Cancer, of course, has the strongest set of advocacy organizations, and breast cancer is far and away the leader. I wrote about the issue of advocacy versus evidence regarding the most recent USPSTF recommendations for screening in Breast Cancer Screening and Evidence-based Medicine, November 25, 2009. More recently I looked at these issues, including both breast and prostate cancer screening, in Men’s Health? Women’s Health? Valid screening opportunities or “Hallmark Holidays”?, March 15, 2011. In this context, the Food and Drug Administration recently approved several new drugs for metastatic prostate cancer. The cost can be over $90,000 for each treatment cycle and might exceed $500,000. In the June 28, 2011 NY Times article, “New prostate cancer drugs extend lives but raise costs”, Andrew Pollack notes that Medicare is going to look into whether to pay for these drugs, but that “…some patient advocates and politicians portrayed the review as a step toward rationing.” Excuse me? Don’t we already have rationing based on whether or not one has money or insurance? I recently addressed this in my recent post The real face of lack of access to health care, June 19, 2011. It is not ok for “patient advocates” to advocate for some people to get any kind of treatment paid for by someone else (e.g., Medicare) when everyone who has that medical need is not able to get care.
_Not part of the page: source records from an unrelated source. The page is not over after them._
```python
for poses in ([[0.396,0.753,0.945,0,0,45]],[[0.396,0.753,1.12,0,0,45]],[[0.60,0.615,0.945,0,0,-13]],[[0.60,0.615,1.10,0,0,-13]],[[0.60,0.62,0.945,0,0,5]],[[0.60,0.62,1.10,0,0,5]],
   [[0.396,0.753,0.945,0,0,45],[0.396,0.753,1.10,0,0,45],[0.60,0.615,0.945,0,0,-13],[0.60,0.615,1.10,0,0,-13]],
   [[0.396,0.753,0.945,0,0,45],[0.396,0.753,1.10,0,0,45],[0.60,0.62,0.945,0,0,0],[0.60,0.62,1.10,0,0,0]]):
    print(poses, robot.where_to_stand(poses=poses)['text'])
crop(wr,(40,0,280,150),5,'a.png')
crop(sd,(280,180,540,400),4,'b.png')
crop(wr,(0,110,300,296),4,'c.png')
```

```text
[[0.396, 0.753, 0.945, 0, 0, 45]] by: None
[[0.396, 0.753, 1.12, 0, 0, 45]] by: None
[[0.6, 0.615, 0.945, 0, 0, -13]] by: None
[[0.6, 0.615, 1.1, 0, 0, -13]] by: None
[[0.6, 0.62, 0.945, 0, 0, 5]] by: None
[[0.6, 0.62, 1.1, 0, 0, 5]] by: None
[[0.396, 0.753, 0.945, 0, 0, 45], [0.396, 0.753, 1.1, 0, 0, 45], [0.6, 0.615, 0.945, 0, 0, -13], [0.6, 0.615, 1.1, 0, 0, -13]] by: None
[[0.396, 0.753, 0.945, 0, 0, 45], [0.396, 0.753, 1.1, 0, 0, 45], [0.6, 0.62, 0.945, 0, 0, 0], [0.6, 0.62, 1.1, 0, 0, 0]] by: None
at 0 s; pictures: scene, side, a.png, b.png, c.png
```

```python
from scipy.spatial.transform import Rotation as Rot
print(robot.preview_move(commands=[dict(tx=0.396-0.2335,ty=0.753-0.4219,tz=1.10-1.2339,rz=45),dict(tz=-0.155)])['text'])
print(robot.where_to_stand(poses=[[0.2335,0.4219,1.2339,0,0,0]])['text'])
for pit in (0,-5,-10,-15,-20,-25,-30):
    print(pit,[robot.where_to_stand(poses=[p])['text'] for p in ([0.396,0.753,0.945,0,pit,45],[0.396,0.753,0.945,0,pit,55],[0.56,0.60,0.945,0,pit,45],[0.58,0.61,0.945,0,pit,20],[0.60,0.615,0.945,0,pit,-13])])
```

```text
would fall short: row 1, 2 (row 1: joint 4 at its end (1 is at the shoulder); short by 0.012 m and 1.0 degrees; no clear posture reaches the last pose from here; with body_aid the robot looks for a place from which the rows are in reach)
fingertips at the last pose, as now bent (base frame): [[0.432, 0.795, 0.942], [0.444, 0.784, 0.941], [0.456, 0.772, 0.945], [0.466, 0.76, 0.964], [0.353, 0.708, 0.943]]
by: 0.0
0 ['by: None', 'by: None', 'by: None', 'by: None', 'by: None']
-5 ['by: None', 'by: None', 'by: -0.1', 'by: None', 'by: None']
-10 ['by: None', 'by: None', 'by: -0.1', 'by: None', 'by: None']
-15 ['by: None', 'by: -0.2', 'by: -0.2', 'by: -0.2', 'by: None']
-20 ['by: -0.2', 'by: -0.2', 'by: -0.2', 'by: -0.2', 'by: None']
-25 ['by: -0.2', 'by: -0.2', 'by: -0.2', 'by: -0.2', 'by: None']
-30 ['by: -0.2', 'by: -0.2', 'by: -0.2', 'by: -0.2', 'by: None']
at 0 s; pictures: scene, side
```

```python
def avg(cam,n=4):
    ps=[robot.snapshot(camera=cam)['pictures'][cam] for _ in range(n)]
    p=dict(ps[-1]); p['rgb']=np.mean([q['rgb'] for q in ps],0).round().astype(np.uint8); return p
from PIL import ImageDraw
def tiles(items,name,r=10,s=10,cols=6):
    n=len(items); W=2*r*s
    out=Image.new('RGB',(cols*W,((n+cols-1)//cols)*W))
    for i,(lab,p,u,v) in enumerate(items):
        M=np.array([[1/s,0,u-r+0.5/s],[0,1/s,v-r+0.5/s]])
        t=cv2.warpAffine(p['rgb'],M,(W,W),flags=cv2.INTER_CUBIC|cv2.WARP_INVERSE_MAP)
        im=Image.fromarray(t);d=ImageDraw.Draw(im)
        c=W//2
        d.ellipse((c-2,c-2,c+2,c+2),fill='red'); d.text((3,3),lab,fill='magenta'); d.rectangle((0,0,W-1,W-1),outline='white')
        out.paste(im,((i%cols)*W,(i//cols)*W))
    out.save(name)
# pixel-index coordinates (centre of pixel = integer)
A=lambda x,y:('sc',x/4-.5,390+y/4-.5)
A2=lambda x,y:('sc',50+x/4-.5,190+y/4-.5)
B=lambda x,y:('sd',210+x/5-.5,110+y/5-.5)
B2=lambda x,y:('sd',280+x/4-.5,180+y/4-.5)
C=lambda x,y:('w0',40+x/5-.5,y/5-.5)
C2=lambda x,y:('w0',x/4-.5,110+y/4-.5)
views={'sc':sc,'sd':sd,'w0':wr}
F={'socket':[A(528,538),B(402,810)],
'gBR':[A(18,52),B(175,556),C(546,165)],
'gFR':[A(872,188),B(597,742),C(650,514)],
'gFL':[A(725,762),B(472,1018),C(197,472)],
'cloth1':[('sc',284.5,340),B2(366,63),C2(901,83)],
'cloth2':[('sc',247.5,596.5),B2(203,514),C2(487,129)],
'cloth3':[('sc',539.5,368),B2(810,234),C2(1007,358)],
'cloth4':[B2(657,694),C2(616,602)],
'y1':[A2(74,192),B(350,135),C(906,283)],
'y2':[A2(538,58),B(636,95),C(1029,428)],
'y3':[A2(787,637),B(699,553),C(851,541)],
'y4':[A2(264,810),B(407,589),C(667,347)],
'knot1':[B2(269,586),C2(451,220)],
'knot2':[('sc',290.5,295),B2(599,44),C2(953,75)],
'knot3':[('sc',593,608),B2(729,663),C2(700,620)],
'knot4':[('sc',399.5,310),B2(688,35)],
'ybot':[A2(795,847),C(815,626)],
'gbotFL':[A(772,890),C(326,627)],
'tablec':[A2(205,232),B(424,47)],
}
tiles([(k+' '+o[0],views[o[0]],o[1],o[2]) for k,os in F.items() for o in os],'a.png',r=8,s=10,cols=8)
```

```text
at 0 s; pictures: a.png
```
And since there will be more things to spend money on than there is money, there needs to be a more rational system than “Me first!” This system is the use of evidence-based guidelines.

Rothman concludes her commentary:
However valuable independent advocacy organizations are for a democratic society and however important their services provided to targeted populations, their advocacy positions and the related underlying assumptions must be scrutinized with the same diligence as those of other stakeholders. There should be no automatic assumption that all health advocacy organizations deserve special standing or represent the common good.” 
And for good reason, because they probably do not.


[1] Lovett KM, Liang BA, “Direct-to-consumer cardiac screening and suspect risk evaluation “,JAMA  2011Jun23/29;305(24):2567-8.
[2] Rothman SM, “Health advocacy organizations and evidence based medicine”, JAMA  2011Jun23/29;305(24):2569-10.